Saranya Nag is an Indian former actress who has appeared in Tamil language films. She made her debut in a supporting role in Balaji Sakthivel's critically acclaimed Kaadhal (2004), before playing leading roles in Peraanmai (2009) and Mazhaikkalam (2012).

==Career==
Saranya was born and brought up in Chennai Tamil Nadu She finished her schooling from Durga matriculation and Higher Secondary School, Kodambakkam.

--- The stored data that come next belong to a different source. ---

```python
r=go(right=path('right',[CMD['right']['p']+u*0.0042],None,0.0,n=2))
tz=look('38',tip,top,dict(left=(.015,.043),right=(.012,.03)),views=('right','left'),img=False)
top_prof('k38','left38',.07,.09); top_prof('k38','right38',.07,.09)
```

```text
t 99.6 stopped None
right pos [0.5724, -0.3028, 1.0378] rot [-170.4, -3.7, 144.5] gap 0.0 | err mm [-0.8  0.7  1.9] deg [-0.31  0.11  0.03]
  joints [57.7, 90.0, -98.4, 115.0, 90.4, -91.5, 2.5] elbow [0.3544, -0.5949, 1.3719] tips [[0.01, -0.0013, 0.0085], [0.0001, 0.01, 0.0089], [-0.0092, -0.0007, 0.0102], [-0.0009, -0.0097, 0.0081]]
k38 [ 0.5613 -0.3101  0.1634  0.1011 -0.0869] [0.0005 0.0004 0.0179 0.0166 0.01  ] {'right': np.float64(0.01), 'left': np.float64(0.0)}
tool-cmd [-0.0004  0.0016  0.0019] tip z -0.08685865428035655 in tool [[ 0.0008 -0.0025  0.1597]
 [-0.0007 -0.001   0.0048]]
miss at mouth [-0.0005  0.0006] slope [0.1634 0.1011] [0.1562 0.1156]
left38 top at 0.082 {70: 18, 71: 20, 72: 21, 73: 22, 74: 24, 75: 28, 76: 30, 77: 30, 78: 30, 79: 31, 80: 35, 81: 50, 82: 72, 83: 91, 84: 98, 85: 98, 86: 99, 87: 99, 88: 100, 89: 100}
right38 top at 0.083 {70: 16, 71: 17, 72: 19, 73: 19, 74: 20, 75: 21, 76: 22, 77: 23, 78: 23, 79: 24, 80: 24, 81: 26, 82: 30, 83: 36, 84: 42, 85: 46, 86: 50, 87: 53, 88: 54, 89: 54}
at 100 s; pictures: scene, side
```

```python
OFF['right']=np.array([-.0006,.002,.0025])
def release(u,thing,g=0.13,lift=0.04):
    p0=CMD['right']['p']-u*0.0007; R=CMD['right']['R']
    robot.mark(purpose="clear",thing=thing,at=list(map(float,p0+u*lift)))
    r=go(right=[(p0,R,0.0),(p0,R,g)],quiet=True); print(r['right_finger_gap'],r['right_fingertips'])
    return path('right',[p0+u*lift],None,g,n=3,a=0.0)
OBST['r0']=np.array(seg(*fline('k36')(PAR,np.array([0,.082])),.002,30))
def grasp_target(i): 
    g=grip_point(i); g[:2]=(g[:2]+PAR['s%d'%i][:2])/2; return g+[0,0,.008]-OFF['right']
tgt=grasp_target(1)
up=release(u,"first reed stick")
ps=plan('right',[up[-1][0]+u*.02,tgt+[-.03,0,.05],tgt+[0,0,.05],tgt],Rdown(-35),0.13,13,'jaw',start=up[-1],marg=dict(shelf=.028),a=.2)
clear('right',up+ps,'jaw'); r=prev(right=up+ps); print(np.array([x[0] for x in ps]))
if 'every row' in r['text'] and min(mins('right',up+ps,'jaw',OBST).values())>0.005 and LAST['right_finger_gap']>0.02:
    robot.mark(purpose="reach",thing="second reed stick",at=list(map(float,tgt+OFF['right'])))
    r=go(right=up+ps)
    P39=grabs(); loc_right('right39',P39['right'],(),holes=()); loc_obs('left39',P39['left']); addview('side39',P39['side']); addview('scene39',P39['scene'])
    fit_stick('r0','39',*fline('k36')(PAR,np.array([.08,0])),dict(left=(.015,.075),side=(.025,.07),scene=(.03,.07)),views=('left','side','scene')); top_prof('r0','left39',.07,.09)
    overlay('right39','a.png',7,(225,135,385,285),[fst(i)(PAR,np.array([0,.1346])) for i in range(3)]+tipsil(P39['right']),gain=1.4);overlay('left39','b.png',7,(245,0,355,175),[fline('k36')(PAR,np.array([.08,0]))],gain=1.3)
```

Saranya acted as a child artist in Nee Varuvai Ena. She was in Class IX, when cinematographer Vijay Milton referred her on to Balaji Sakthivel who had subsequently cast her in Kaadhal. She was initially considered to play the heroine in the film, but the role was later handed to Sandhya, after the director felt she looked too young. She thus made her debut in a supporting role in the film as Sandhya's friend, and the film went on to win critical and commercial acclaim. Her role was well received and prompted a producer to sign her on for the lead role in a Oru Vaarthai Pesu, but the film was later shelved. She followed this up with the lead role in a low-budget Telugu film titled 10th Class. After appearing in another low-budget production Vilayattu, Saranya went on to appear as one of the five girls alongside Vasundra and Dhansika in S. P. Jananathan's Peraanmai, which featured Jayam Ravi in the lead role and won positive reviews. After the success of Peraanmai, she signed several projects including Thiruvasagam with Aryan Rajesh and Saravana Kudil with Tarun Gopi, but the films failed to materialize. Thiruvasagam was revived in 2013 and its title was changed to Eera Veyyil.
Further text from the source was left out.